本事業ではアニメ制作のデジタル化が急速に進んでいる業界の現状に合わせ「アニメ制作に係わる制作者が必要とするデジタル制作技術に関する情報獲得の機会を提供する」ことを目的として「ACTF2017」(第3回)を昨年度に続き連携共同事業として平成29年2月11日に開催しました。当日はUSTREAMでの配信を使用して国内アニメ制作学科をもつ教育機関との連携を強化し、フォーラムに先立ち、関係者向けの情報収集のための勉強会やワークショップも毎月開催しました。
●中間報告会レポート
報告者 一般社団法人日本アニメーター・演出協会 小山敬治氏
昨年度の「アニメーション・クリテイティブ・テクノロジー・フォーラム(ACTF)2016」事業の成果を踏まえて「アニメーション制作に係わる制作者が必要とするデジタル制作技術に関する、情報獲得の機会を提供する」ことを目的に行われる事業である。開催の目的として、アニメーション制作現場の制作ラインでは(デジタルによる)実制作に向けて急速に体制が整えられつつあるものの、「作品の方向性により、社内外の制作体制を柔軟に組み替えることができる特色」を活かした形での制作システム導入は、現在まだ発展途上であることがあるという。報告は一般社団法人 日本アニメーター・演出協会の小山敬治氏が行った。
まず昨年度開催の「ACTF2016」について報告が行われ、2016年2月13日、東京の練馬ホールで開かれた同フォーラムには事前申込者415名と来場受付者316名(いずれも招待とプレスを含む)が参加し、そのうちアニメ制作事業者は276名(95社)であったことが発表された。参加者の中には19名の代表取締役を始めとして、部門長など経営層が多く見られ、また関東近郊だけではなく、福岡や大阪からの来場者もあったとのこと。さらに登壇や出展を行った会社も告知開始時以降、各社において拡充が図られ、フランス・カナダ・シンガポールの各国から担当者が来日した。アニメーション制作における競合会社が一堂に会することで、普段個別に接触し辛い制作者が多く来場し、ある種の同窓会のような状況の中で情報交換が行われたという。またセミナールームでは技術的に深い内容のセッションも行われたほか、新しい取り組みとして神戸、福岡、新潟の会場をUSTREAMで繋いだサテライト・ビューイングも実現し、中継配信を行ったとのことであった。

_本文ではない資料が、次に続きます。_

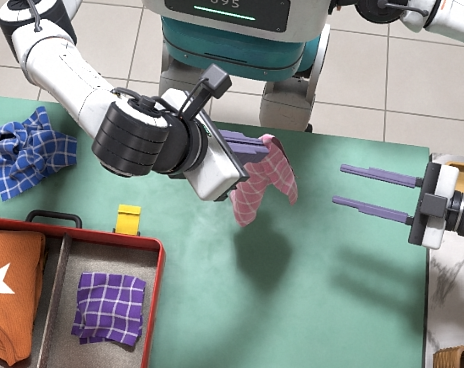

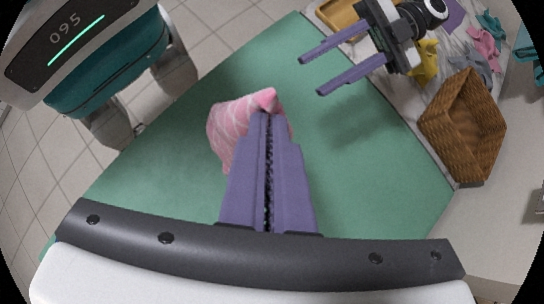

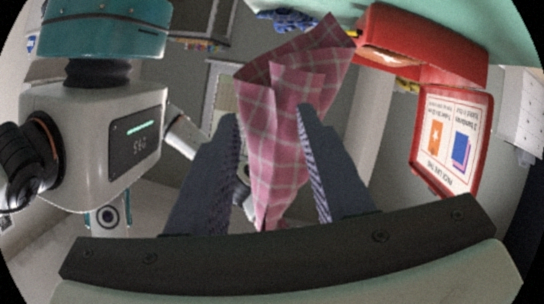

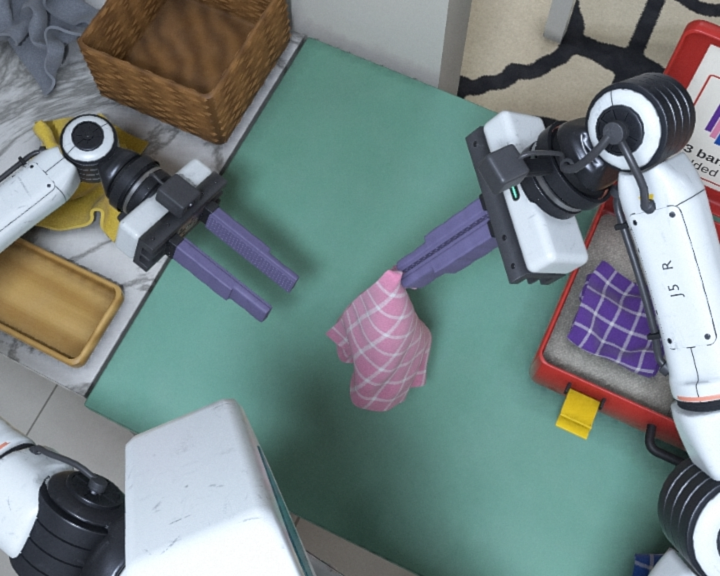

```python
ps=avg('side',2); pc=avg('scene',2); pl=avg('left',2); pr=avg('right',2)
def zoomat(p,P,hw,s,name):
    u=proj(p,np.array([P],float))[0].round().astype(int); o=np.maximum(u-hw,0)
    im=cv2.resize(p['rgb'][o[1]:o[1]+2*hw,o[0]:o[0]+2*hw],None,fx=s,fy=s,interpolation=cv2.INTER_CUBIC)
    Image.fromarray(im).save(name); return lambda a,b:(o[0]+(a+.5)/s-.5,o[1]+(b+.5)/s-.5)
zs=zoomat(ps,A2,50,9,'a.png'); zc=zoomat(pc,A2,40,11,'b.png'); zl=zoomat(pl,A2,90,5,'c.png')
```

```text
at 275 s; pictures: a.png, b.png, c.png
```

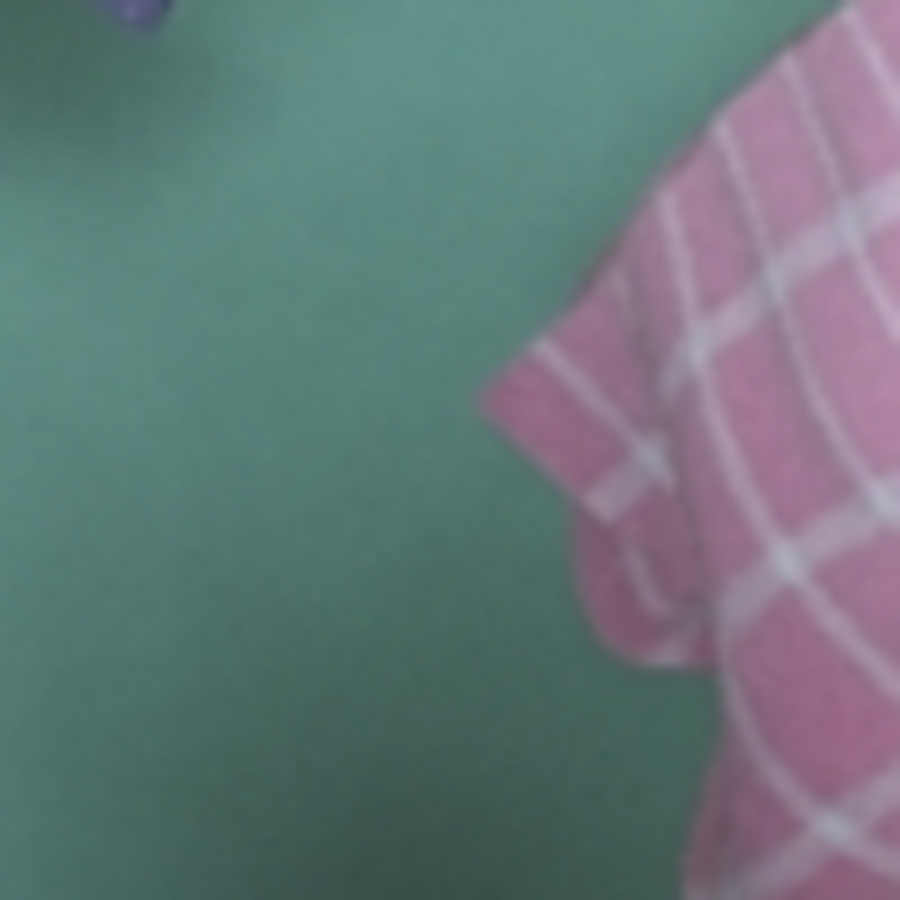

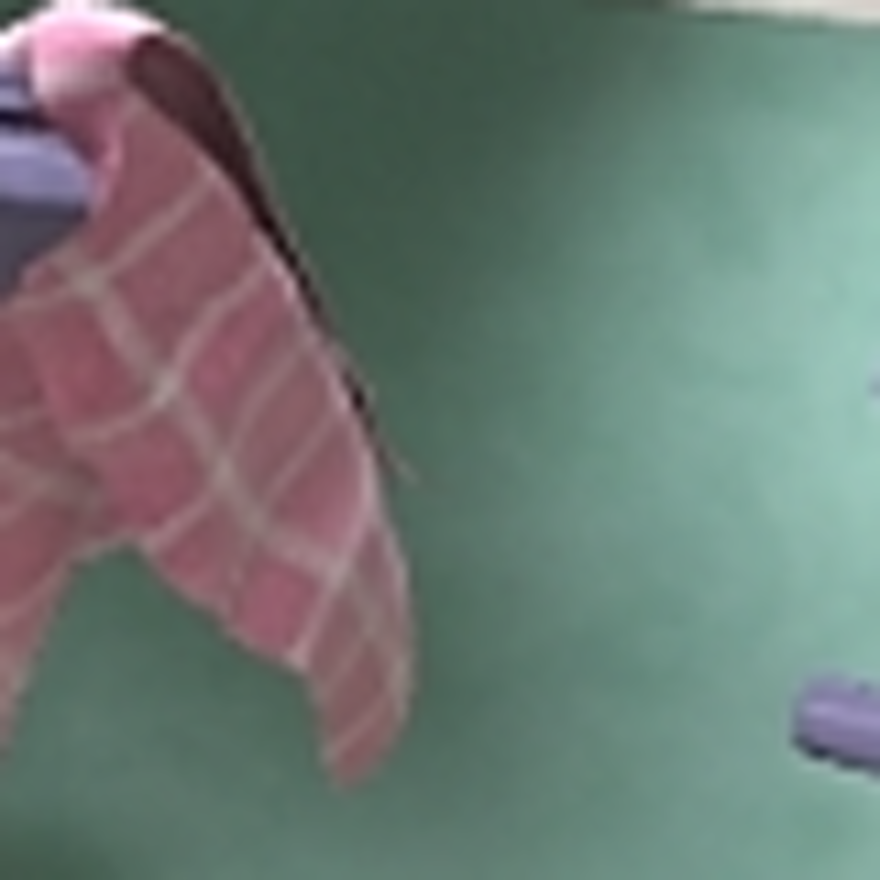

「ACTF2017」はこの実績と成果を基に、毎月定例のミーティングを5月から開始し、また昨年度の報告会での指摘を受けて、それとは別に「マチ★アソビ ACTF出張セミナーin徳島」のような、年間を通しての情報提供活動を現在まで積み重ねてきた。そして今後も同様に、11月にワーキンググループ「米国ハリウッドto東京オンラインカンファレンス」を開催するなどして、来年2月11日開催予定の「ACTF2017」に向け、着々と準備を進めているとのことであった。内容の詳細は未定だが、今回も全国各拠点(関東圏以外のアニメーション制作の教育機関施設を対象)をUSTREAMで繋ぎ、中継を配信する予定であるという。
一方で「ACTF2016」を通して以下のような問題点と課題も発生し、「ACTF2017」開催に向けて対応と解決を図っていくという。

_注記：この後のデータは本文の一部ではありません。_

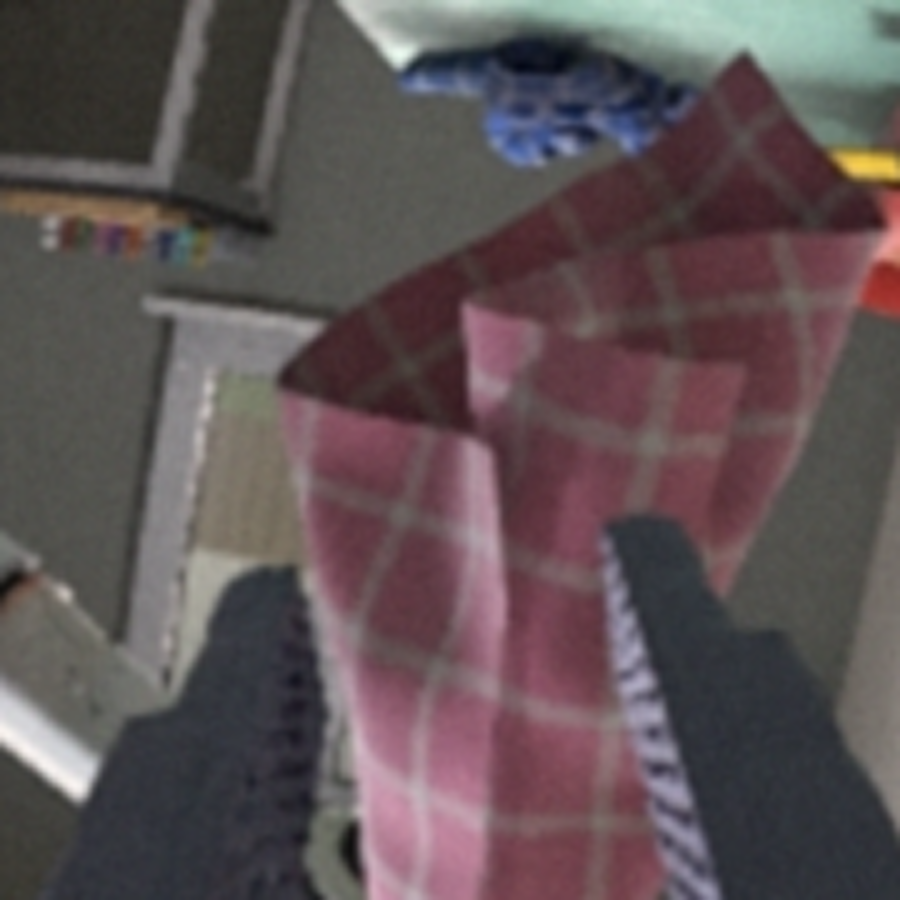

(1)「ACTF2016」の参加者募集において定員を満たす申し込みがあったものの、開催当日に100名ものキャンセルが発生した。これは 制作スタジオからの団体申し込みが加算された結果起きたことで、今年度は基本的に個人単位での申込みとして、スタジオ単位の場合は事前に確認を行う。
(2)アニメーション業界内のマジョリティ(鉛筆で作画する多数派)に向けた情報発信が必要。この件については鉛筆作画のトップアニメーター・井上俊之氏のデジタル挑戦の映像を紹介するなどして、講演内容が先端情報だけに偏らないよう留意する。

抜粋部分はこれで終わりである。